Tolerance to Varying Habitats

• Euryhaline Animals:

• Tolerate a wide range of salt concentrations (e.g., migratory fish).

• Stenohaline Animals:

• Tolerate a narrow range of salt concentrations (e.g., amphibian larvae).

Osmoregulation Strategies

• Osmoregulators:

• Maintain internal fluid composition regardless of surroundings.

• Osmoconformers:

• Conform to osmotic pressure of surroundings.

• Ionoconformers:

• Concentration of all ions same inside and out.

• Ionoregulators:

• Concentration of some ions differs inside and out (common in vertebrate fish).

Osmoregulatory Organs

• Kidney:

• Primary organ for osmoregulation in vertebrates.

• Functions to remove excess water, salts, and solutes.

• Nephron is the functional unit for urine production.

Analyzing Urine: Osmotic U/P Ratios

• U/P Ratio: osmotic pressure of urine/osmotic pressure of plasma.

• Implications for Excretion:

  • U/P=1 (isosmotic urine):

  • Water & solutes are excreted in same relation as blood plasma.

  • U/P<1 (hyposmotic urine):

  • Water is preferentially excreted.

  • U/P>1 (hyperosmotic urine):

  • Water is held back; solutes are preferentially excreted.

Freshwater Osmoregulators

• Freshwater animals are typically hyperosmotic regulators:

• Problems:

  • Gain excess water from high internal solute concentration.

  • Lose ions/salts to lower concentration in environment.

• Solutions:

  • Produce dilute urine.

  • Ion uptake in gills (requires ATP).

Marine Osmoregulators

• Marine Teleost Fish:

• Hyposmotic regulators.

• Problems:

  • Water loss due to high solute concentration externally.

  • Gain salt due to sea water.

• Solutions:

  • Drink sea water.

  • Active transport via gills to excrete salt.

  • Produce concentrated salty urine.

• Euryhaline Fish:

• Can tolerate wide solute concentration ranges (e.g., migratory spawning).

Marine Reptiles & Birds

• Produce isosmotic or slightly hyperosmotic urine.

• Use salt glands for excess salt excretion (active transport of NaCl).

Marine Mammals

• Produce hyperosmotic urine.

• Obtain water primarily from food sources without salt glands.

Osmoconformers: Elasmobranchs (Sharks & Rays)

• Problem: Urea can denature proteins.

• Solution: Urea balances water influx, TMAO counters negative effects.

• Excess salts removed via rectal salt glands.

Water Balance on Land

• Behavior: First line of defense.

• Humidic Animals: Restricted to humid environments.
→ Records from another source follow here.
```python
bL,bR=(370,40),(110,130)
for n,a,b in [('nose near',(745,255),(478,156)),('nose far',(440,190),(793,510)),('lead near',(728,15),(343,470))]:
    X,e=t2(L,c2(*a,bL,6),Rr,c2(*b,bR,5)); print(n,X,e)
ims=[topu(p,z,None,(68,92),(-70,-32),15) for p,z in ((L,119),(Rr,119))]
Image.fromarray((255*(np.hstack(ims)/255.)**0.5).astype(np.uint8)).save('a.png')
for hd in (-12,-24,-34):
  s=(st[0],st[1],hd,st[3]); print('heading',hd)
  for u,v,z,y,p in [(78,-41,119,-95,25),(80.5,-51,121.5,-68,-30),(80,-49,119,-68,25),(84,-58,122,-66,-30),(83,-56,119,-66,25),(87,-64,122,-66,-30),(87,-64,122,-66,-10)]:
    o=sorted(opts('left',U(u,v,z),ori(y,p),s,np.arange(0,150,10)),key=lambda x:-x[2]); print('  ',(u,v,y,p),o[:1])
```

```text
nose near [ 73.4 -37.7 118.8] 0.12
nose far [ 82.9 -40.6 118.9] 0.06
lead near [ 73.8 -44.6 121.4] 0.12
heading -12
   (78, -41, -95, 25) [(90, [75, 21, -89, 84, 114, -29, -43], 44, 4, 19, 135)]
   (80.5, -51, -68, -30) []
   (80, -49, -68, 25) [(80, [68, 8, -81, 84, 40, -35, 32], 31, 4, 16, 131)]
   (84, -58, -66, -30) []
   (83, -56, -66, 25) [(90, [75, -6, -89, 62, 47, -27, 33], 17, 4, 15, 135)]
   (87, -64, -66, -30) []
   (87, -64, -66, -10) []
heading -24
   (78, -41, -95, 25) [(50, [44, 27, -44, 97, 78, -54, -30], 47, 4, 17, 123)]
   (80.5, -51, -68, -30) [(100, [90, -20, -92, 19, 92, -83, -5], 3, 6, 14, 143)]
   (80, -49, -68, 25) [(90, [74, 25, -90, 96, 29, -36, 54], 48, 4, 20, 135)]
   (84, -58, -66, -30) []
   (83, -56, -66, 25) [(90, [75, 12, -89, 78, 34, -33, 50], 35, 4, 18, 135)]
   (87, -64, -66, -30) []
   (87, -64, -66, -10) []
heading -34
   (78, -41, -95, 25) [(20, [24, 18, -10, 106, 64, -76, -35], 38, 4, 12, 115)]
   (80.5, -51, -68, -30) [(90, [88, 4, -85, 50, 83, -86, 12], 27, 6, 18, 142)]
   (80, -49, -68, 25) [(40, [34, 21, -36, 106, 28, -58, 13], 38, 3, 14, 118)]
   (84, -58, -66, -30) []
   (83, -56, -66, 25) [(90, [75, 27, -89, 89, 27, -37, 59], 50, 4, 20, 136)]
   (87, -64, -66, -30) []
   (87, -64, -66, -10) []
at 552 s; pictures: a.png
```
• Xeric Animals: Capable of living in dry areas.

Water Loss on Land

• Caused by: Evaporation, urine, feces, secretions.

Water Gain on Land

• Caused by: Drinking, consuming food, specialized surfaces, metabolic processes.

Evaporative Water Loss

• Cutaneous Water Loss: Through skin; permeability differs among species.
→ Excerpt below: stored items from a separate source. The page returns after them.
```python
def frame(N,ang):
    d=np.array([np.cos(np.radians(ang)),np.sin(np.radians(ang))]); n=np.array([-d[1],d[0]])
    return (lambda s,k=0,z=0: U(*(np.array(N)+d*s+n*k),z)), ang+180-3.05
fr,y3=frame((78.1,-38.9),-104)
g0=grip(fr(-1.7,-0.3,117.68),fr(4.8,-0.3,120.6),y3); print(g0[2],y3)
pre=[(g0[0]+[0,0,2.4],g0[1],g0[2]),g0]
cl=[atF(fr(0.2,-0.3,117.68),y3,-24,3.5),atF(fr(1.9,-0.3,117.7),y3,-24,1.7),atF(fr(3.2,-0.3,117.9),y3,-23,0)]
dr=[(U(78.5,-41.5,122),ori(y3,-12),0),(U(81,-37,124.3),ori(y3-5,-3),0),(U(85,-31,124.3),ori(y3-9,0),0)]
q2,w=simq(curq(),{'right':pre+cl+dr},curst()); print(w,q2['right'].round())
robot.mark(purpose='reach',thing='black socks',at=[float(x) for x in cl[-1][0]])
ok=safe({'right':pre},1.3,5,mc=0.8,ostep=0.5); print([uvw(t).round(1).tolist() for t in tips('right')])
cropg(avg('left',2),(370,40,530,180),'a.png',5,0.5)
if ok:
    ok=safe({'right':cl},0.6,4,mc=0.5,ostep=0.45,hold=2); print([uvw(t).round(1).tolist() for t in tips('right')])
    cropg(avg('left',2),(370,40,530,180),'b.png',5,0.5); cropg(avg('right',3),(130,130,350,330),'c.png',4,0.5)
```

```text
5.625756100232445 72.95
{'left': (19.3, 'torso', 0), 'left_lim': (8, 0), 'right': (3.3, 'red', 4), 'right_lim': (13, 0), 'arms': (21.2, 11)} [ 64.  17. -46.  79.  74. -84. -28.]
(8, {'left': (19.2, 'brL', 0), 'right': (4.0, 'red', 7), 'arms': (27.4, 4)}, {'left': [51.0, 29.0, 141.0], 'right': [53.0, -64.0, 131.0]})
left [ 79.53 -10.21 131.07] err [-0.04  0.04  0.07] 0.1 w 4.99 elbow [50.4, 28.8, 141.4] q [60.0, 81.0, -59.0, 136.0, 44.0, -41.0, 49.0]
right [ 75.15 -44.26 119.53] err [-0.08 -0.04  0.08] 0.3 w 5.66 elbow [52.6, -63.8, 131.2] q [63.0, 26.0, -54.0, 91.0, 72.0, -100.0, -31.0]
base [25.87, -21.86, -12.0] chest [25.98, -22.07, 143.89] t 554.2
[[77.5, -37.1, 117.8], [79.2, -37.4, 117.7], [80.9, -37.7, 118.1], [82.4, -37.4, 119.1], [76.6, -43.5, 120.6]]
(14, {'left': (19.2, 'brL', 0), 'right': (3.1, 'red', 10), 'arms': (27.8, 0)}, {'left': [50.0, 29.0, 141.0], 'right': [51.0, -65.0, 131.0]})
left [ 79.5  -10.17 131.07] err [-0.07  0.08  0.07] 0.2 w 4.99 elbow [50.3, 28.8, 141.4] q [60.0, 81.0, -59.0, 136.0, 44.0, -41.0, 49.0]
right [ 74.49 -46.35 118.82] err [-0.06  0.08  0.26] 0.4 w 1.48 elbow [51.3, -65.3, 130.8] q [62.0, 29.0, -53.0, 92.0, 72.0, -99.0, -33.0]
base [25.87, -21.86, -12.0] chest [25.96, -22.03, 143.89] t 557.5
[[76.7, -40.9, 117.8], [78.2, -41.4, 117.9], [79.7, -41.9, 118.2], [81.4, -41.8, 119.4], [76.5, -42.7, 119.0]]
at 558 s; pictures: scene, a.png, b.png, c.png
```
• Respiratory Water Loss: Minimized by internal structures (e.g., elaborate nasal passages).

Excretory Water Loss

• Problem: Water is essential for excreting many ions.

• Solutions:

1. Concentrate urine (most efficient in mammals).

2. Reduce nitrogenous waste in urine:

   • Ammonia (fish) - highly toxic.

   • Urea (amphibians & mammals) - medium toxicity.

   • Uric Acid (reptiles & birds) - low toxicity, insoluble.

Physiological Regulation for Amphibians

• Tied to water throughout their life cycle:

• Hyperosmotic when in water, combat water gain by diluting urine and active salt transport.

• Away from water, use a bladder for water retention.

Adaptations for Hot/Dry Habitats

• Behavioral adaptations (e.g., exploiting rain storms).

• Rapid development in temporary pools, waxy skin reduces water loss.

Water Management in Reptiles

• Manage intake through food, drinking, and metabolic water production.

• Avoid desiccation via behavior (e.g., uric acid production).

Water Management in Birds

• Increased mobility solves many water management issues.

• Produce uric acid waste, higher tolerance to water loss.

Water Management in Mammals

• Utilize various strategies:

• Concentrated urine production.

• Oily skin, high-water food consumption.

• Specialized respiratory structures, fur, and metabolic water production.